Anatole France et Clemenceau se font de nouveau écho, dans l’Histoire en citations. Même critique de cette République qu’on peut juger en bout de course, d’autant qu’elle va droit vers l’abime - la Guerre mondiale. Mais le pire n’est jamais sûr, même en politique, la France est républicaine envers et contre tout - et les historiens (à partir de 1930) évoquent la « Belle Époque ».
« Puisqu’elle [la Troisième République] gouverne peu, je lui pardonne de gouverner mal. »2390
(1844-1924), Histoire contemporaine (publiée de 1897 à 1901)
La République est installée : modérée, mais surtout faible. La faute en revient aux hommes qui gouvernent et aux institutions qui ont débouché sur un parlementarisme où les crises se multiplient. Anatole France prête son scepticisme intellectuel et souvent désabusé à son héros, M. Bergeret, qui prend la défense du régime, faisant un éloge inattendu des faiblesses de cette République décriée.
L’ensemble de son Histoire contemporaine, rappelant l’Affaire Dreyfus dans un pays majoritairement antidreyfusard (en tout cas au début), dresse quand même un réquisitoire contre la bourgeoisie française, cléricale, patriote, antisémite et monarchiste. L’auteur, intellectuel de gauche convaincu, socialiste et bientôt communiste, adopte un ton modéré, loin des vociférations oratoires et des polémiques partisanes. Il garde son style classique, pratique volontiers la parodie et joue de l’archaïsme. Certains lecteurs ne comprennent pas, certains détracteurs se sentent visés par les sarcasmes dirigés contre l’extrême-droite. L’histoire est pleine de malentendus, même Clemenceau en fera les frais, quand il sera au pouvoir.

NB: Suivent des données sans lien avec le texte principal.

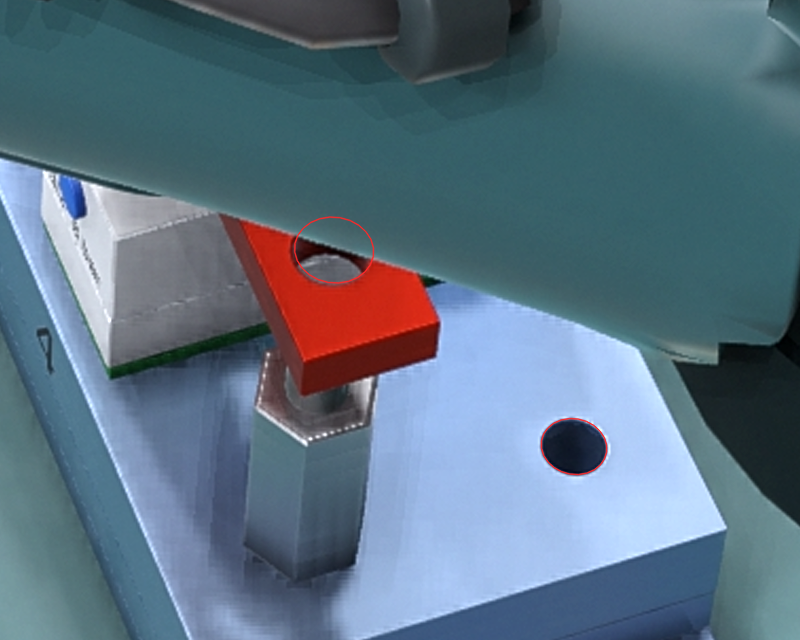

Toutes les citations qui suivent
sont commentées dans nos Chroniques.
« Il y a deux organes inutiles : la prostate et le président de la République. »2391
Georges CLEMENCEAU, Histoire des présidents de la République : de Louis Napoléon Bonaparte à Charles de Gaulle (1960), Adrien Dansette
Une des raisons de la faiblesse du régime : le Président n’est là que pour « inaugurer les chrysanthèmes ». Expression du général de Gaulle et c’est d’ailleurs lui qui va changer le fonctionnement des institutions françaises sous la Cinquième République, en redonnant le pouvoir exécutif au Président et en sacralisant son élection par le suffrage universel.
« Michelet appelait la République : « une grande amitié ». Michelet était un poète et les temps sont changés : la République n’est plus qu’une grande camaraderie. »2393
Robert de JOUVENEL, La République des camarades (1913)

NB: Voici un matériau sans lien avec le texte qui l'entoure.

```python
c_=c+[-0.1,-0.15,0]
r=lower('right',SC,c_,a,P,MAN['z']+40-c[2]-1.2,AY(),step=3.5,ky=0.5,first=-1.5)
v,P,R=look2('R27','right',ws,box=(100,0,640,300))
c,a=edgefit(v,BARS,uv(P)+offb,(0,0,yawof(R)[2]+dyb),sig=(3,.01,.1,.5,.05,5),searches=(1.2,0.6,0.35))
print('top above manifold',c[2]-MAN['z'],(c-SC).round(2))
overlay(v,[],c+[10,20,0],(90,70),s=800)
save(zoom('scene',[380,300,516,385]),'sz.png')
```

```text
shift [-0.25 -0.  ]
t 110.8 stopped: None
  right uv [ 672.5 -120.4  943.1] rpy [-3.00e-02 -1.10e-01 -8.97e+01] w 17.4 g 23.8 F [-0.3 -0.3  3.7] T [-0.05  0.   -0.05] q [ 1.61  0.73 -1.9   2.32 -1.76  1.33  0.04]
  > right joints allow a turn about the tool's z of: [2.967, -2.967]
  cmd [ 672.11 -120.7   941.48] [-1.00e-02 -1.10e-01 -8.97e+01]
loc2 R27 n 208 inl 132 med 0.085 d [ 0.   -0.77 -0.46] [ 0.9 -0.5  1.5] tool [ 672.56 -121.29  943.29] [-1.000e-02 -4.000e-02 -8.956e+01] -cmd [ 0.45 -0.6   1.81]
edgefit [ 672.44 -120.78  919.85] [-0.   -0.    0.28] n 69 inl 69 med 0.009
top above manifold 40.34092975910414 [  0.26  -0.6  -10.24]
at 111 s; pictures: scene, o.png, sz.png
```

Ce titre définit le régime : allusion directe à l’influence de la camaraderie sur la vie publique de la Troisième. Les mêmes hommes se retrouvent, dans des ministères qui se succèdent et se ressemblent, la politique devient à la fois un métier et un jeu : les acteurs seront souvent médiocres et le spectacle de la « politique politicienne » lassera le pays.

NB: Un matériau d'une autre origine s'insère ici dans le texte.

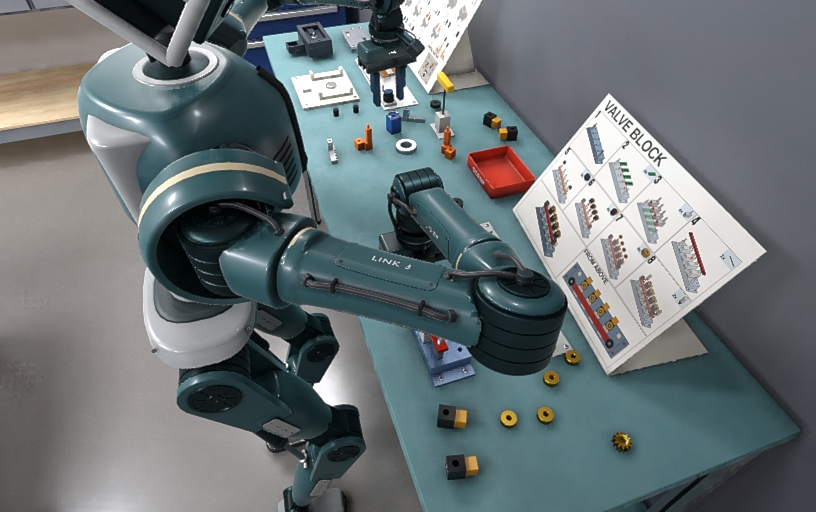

« Y’en a qui s’plaisent à contredire, / Qui n’aiment rien et qui s’plaignent de tout :
Royauté, République, Empire, / On n’peut jamais faire à leur goût.
Quoiqu’on fasse, quoiqu’on écrive, / Moi j’n’y mets pas d’acharnement,
Mais toujours et quoi qu’il arrive […] / J’suis d’l’avis du gouvernement. »2398Aristide BRUANT, J’suis d’l’avis du gouvernement, chanson. Histoire de France par les chansons (1982), France Vernillat, Pierre Barbier
Parolier populaire et un brin anar, il donne un reflet de la réalité sociale au tournant du siècle. Les oppositions donnent souvent de la voix, mais malgré tout, la majorité du pays s’est habituée à la République.